Check the compatibility of solutions administered simultaneously through the same line.
CERNEVIT (vials without BIO-SET)

Intravenous administration

Using a syringe, inject 5 ml of water for injections or glucose 5% or 0.9% sodium chloride solution into the vial.
Gently mix to dissolve the powder.
The resulting solution is yellow-orange in color.

Subcutaneous Administration

Dissolve the powder in 2.5 ml of water for injection as described above.
CERNEVIT BIO-SET
CERNEVIT with the BIO-SET system allows for direct dissolution of the preparation in bags (single and multi-chamber) with an injection port.
Single-chamber bag:

• 1. Remove the cap by twisting and then pulling to break the protective ring.

• 2. Connect the BIO-SET directly to the injection port of the bag.

• 3. Activate the BIO-SET by pressing the transparent, movable part. This allows the rubber stopper of the vial to be pierced.

• 4. Position the connected elements (CERNEVIT with BIO-SET and the bag with infusion fluid) vertically, holding the bag on top. Gently squeeze the bag several times to cause the fluid to flow into the vial (approx. 5 ml). Shake the vial to dissolve the powder.

• 5. Invert the connected elements and hold them vertically with the vial on top. Gently squeeze the bag several times to move the air from the bag into the vial. This will cause the fluid to flow back into the bag.
• 6. Repeat steps 4 and 5 until the vial is empty.

• 7. Disconnect and discard the vial with the BIO-SET.

• 8. Gently mix the contents of the bag.

Multi-chamber bag:
The CERNEVIT preparation with the BIO-SET should be dissolved before activating the multi-chamber bag (before opening the breakable welds and before mixing all the chambers).

• 1. Place the multi-chamber bag on a table.

• 2. Remove the cap by twisting and then pulling to break the protective ring.

• 3. Connect the BIO-SET directly to the injection port of the bag.

• 4. Activate the BIO-SET by pressing the transparent, movable part. This allows the rubber stopper of the vial to be pierced.

• 5. Hold the vial vertically. Gently squeeze the bag chamber several times to cause the fluid to flow into the vial (approx. 5 ml). Shake the vial to dissolve the powder.
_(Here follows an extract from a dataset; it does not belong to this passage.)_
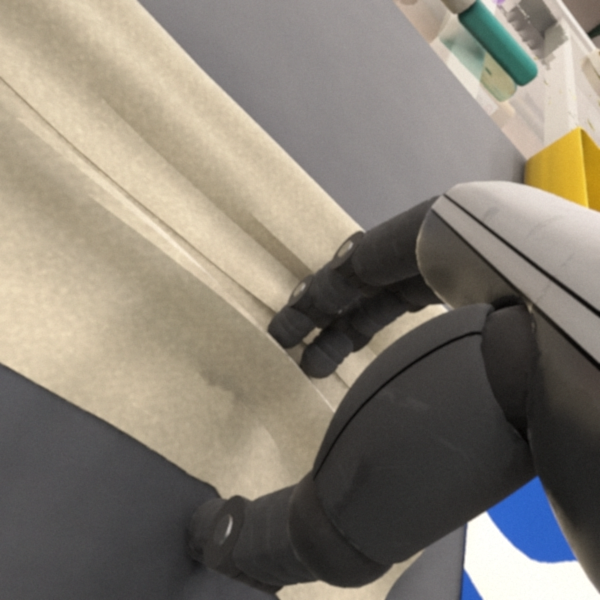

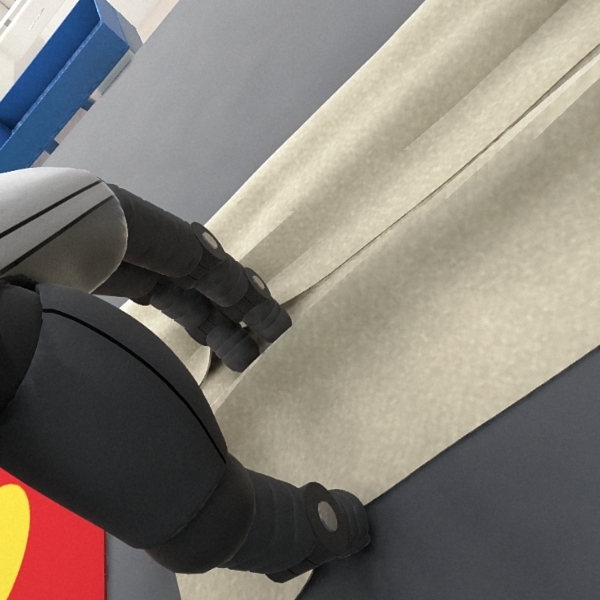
• 6. Invert the connected elements and hold them vertically with the vial on top. Gently squeeze the bag chamber several times to move the air from the bag into the vial. This will cause the fluid to flow back into the bag.
• 7. Repeat steps 5 and 6 until the vial is empty.

• 8. Disconnect and discard the vial with the CERNEVIT BIO-SET.

• 9. Break the welds of the bag chambers. Finally, activate the multi-chamber bag.

• 10. Gently mix the contents of the bag by turning it at least 3 times.

WARNING:
Be careful not to disconnect the BIO-SET from the injection port of the bag during the dissolution of the preparation.